Health related services
  • Weight management programs;
  • Smoking cessation programs;
  • Nutrition programs and counselling;
  • Maternity services (prenatal classes, midwifery services);
  • Alternative health practitioners;
  • Sleep assessments; and
  • Stress management programs
Fitness related services
  • Fitness club memberships and classes;
  • Sports team costs;
  • Sports club fees (golf memberships, greens fees; ski passes…);
  • Personal training fees; and
  • Fitness and sports equipment
Work/life balance related services
  • Elder care costs;and
  • Day care costs
Personal insurance premiums
  • Critical illness (CI);
  • Life insurance;
  • Long term care; and
  • Long term disability (LTD)
Professional development
  • Courses and seminars;
  • Conference and classes;
  • Text books and reference materials;
  • Professional exam fees; and
  • Travel costs associated with eligible professional development
Technology
  • Computers;
  • Other electronic devices (smartphones; tablets); and
  • Software

Because a TSA is a flexible solution by design, the underwriter can customize any TSA to meet the unique needs of specific work place demographics or preferences and requests.

Disability and absence management solutions

Disability and absences can be a difficult time for both employees and employers and can have devastating impacts. Employers suffer losses in productivity, resources and customer service, and satisfaction levels when employees are away from work. The impact to employees needs to be measured both in terms of the potential loss of income and financial security as well as the isolation and uncertainty that can accompany serious health issues.

Our commitment to minimizing the cost and impact of disability is founded upon the principal that absent workers must be supported throughout the disability process in order to regain their health and successfully return to work. Where a return to work is not possible, we are committed we ensure that the disability manager is committed to providing fair and consistent support to employees suffering ongoing, severe disabilities.

 

Learn More

We understand that technology is only as relevant as the information it delivers. That is why Tripemco Financial offers online access to Canadian health and wellness resources. Through a holistic approach to group benefits, we provide valuable information, tools and support to deal with the physical and mental issues that can impact the ability to lead a healthy, balanced life.The resources at Tripemco Financial can help improve work-life balance and the overall health of our clients and their plan members.

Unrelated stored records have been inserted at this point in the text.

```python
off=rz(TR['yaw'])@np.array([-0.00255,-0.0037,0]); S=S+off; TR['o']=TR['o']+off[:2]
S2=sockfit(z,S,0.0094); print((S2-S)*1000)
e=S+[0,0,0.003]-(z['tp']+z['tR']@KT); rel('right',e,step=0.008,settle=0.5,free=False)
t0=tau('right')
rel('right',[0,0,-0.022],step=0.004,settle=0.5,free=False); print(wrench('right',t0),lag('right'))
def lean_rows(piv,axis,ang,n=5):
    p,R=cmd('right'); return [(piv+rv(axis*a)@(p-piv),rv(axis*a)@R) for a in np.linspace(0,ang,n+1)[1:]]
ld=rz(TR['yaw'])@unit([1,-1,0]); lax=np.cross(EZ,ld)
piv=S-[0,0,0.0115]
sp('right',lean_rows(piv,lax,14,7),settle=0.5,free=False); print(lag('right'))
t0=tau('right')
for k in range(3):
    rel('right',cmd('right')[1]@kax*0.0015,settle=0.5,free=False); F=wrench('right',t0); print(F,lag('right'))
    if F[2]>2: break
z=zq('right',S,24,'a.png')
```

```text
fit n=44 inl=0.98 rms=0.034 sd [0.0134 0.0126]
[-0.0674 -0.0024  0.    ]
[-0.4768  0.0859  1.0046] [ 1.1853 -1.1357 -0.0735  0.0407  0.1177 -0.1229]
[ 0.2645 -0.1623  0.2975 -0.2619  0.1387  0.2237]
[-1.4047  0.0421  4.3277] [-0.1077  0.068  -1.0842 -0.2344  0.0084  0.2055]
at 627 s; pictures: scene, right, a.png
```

Innovative online services for plan sponsors, members and advisors

As a result of our commitment to service, we developed our web services add on site. This online solution is flexible and comprised of three customized service modules offering our plan sponsors, plan members and advisors the self-service options they require.

Innovations provides:

  • Simplified plan administration and reporting;
  • Real time enrollment and change updates;
  • Environmentally friendly eSolutions;
  • Quicker turnaround times;
  • 24/7 access to a private, confidential and secure network; and
  • The opportunity for plan members to participate in managing and understanding their benefits.